I came across your poem in the monthly no form contest. In reading this entry, I thought I would offer some feedback, one quill shaker to another.
Good theme... loss of love, classic! The Autumns and Winters of relations... solid!
It sucks to get older, it sucks to feel the years passing, everything really sucks when you've misplaced your person. Genuinely great emotional communion with your fellow humans (I like to think thats the end goal with poetry... that brief deeper intimate connection with our readers)
Thing to consider with this piece. You may want to remove the repeating stanza. The theme and imagary that is nicely catpured in the main content, is really overshadowed by a little too much of your not so subtle point.
Repition like this can be a good tool to build tension or set rhythm in a poem. The frequency of the stanza is a little too tightly packed and creates more of an anxiety that is not quite same kind of emotional discord the rest of the piece sublimely portrays. Its sort of like emotion canceling emotions dualing for my attention. Consider experimenting with removing all, or some, of the flashing neon stanza and see how your piece reads.

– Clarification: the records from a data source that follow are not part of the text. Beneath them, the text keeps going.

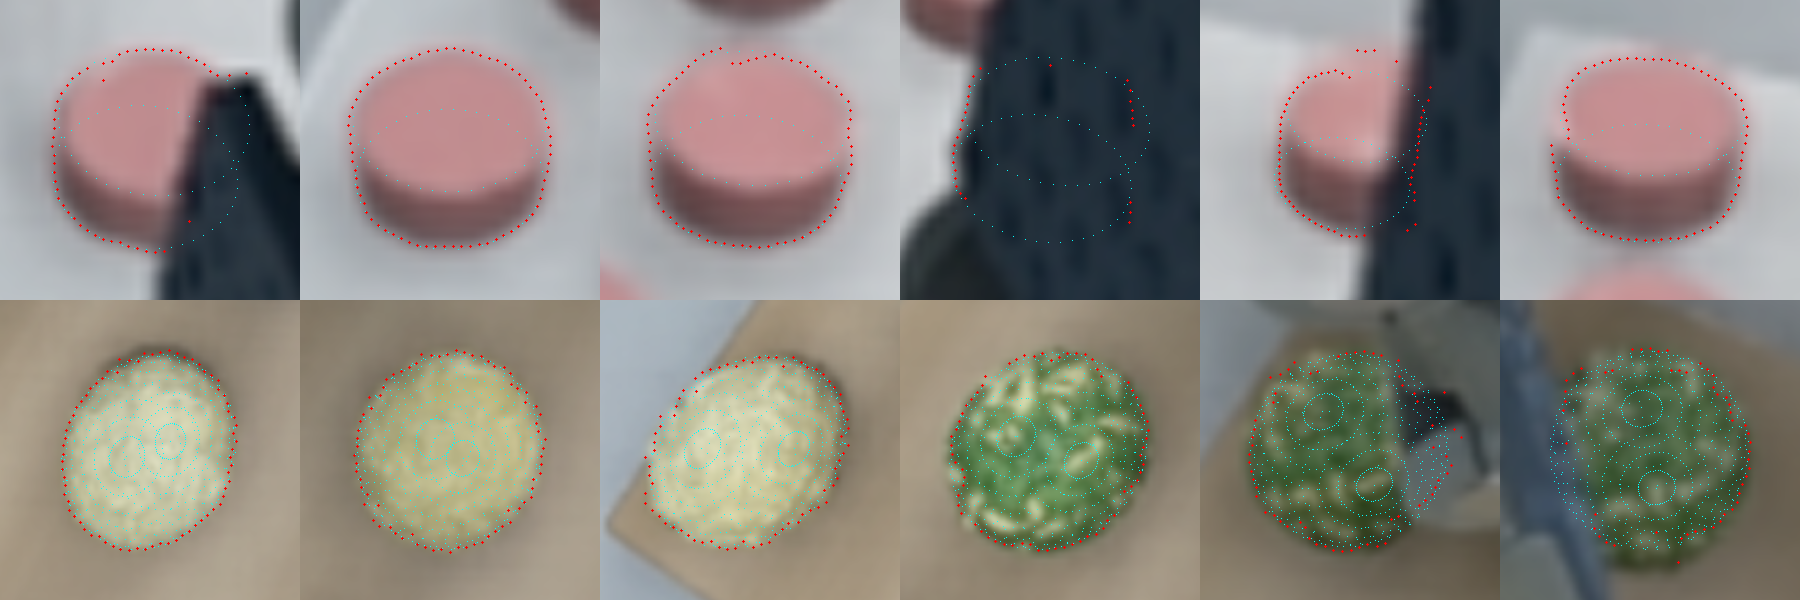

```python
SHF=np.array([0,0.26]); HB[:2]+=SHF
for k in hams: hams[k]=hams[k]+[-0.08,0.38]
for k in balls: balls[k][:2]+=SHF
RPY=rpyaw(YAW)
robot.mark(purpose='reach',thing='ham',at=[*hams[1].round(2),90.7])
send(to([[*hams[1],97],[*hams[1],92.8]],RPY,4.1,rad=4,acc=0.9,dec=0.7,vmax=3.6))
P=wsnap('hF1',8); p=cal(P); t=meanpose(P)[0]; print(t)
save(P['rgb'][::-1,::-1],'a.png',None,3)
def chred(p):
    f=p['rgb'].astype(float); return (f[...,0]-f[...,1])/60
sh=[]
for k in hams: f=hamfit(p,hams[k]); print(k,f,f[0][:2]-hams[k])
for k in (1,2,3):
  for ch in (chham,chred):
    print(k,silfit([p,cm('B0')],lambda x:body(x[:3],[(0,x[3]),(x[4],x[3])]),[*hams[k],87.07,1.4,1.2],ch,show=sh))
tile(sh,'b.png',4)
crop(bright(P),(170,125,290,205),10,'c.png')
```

I forgot where I picked up this writing tip a while ago (or how it was originally phrased) but it was essentially: great writing invites the reader to walk intimately with the author as opposed to forcing them into the van at gunpoint.
On the other hand, I re-read the poem a few times, ignoring the aforementioned stanza, and it is really touching otherwise. Having walked in the season you are portraying, you captured the color and the sense of that kind of monotonous re-lonelyness well.
Just some observations. Hopefully food for thought at least. Thanks for posting. I'm giving 3 stars, I think it has the gist of a solid 4 - 4.5 with some revision.